Find the number of digits in the smallest repunit divisible by $19$.
I believe a repunit number, with $N$ digits, is of the form $ \sum_{k=0}^{N-1} 10^k = \frac{10^N -1}{10-1} = \frac{10^N - 1}{9}, $ and is divisible by $n$ if $10^N - 1 \equiv 0 \pmod{9n}.$ The solution should be the smallest number N that satisfies $10^N -1 \equiv 0 \pmod{9 \cdot 19}.$ Can somebody finish this off?
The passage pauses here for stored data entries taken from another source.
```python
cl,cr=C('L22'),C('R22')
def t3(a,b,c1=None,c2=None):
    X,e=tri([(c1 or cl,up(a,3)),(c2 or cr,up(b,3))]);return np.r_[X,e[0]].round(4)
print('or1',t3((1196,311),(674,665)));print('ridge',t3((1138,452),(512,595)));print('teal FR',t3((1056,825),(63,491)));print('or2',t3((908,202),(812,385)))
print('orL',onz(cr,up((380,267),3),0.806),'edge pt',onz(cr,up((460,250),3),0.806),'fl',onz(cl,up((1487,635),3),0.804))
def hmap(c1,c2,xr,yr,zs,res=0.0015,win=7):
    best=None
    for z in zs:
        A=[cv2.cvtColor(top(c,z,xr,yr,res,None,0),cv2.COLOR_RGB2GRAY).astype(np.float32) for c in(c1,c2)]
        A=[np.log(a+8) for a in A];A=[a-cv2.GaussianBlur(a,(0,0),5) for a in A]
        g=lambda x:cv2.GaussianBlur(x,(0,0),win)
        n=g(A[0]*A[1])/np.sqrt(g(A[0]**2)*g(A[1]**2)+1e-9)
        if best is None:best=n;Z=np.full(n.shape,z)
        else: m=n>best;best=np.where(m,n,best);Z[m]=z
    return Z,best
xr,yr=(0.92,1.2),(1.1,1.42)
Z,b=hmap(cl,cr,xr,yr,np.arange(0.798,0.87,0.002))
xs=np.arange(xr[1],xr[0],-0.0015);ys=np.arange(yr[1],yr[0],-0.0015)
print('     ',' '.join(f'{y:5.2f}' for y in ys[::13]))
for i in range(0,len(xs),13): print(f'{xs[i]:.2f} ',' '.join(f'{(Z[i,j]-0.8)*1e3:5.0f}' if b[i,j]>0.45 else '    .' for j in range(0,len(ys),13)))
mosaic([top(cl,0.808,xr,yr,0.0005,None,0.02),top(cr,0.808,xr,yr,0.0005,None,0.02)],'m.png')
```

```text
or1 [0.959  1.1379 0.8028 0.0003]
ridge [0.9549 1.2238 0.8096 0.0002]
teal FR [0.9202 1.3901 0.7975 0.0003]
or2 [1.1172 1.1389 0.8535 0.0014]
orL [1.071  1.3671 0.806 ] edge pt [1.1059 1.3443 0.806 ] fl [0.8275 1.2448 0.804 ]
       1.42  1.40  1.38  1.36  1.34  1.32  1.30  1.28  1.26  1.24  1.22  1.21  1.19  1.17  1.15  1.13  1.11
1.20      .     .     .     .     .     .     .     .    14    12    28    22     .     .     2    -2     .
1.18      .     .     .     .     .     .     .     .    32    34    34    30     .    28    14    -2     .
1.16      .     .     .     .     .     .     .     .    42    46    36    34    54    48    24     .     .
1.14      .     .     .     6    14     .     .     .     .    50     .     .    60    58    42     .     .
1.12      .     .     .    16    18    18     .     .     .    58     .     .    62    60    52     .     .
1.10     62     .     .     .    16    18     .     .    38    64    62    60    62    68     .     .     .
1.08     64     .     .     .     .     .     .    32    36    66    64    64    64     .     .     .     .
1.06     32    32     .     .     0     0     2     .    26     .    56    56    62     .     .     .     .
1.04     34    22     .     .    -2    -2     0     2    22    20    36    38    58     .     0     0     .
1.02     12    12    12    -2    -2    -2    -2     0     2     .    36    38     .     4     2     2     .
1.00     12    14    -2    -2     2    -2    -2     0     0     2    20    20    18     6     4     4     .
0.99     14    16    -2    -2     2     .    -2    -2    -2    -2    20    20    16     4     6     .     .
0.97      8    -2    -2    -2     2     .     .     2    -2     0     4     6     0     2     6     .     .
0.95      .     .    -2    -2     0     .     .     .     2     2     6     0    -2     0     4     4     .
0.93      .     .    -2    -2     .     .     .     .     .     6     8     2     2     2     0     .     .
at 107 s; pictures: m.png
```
$10\equiv1\pmod9$, so $10^N\equiv 1 \pmod9$ for all $N\in\mathbb N$,
so your question becomes what is the smallest number $N$ satisfying $10^N\equiv1\pmod{19}$.
By Fermat's little theorem, we know $10^{18}\equiv1\pmod{19}$;
we just have to show that $10^6\not\equiv1\pmod{19}$ and $10^{9}\not\equiv1\pmod{19}$.
Method 1
$10^2\equiv5\bmod19$, so $10^3\equiv50\equiv12\bmod19$, so $10^6\equiv144\equiv11$, and $10^9\equiv132\equiv18\bmod19$.
Method 2
$10^6-1=(10^3+1)(10^3-1)=(7\times11\times13)(27\times37)$ is not divisible by $19$.
By Euler's criterion, $10^9-1\equiv\left(\dfrac{10}{19}\right)=\left(\dfrac{2}{19}\right)\left(\dfrac{5}{19}\right)=(-1)\left(\dfrac45\right)=-1\pmod{19}$.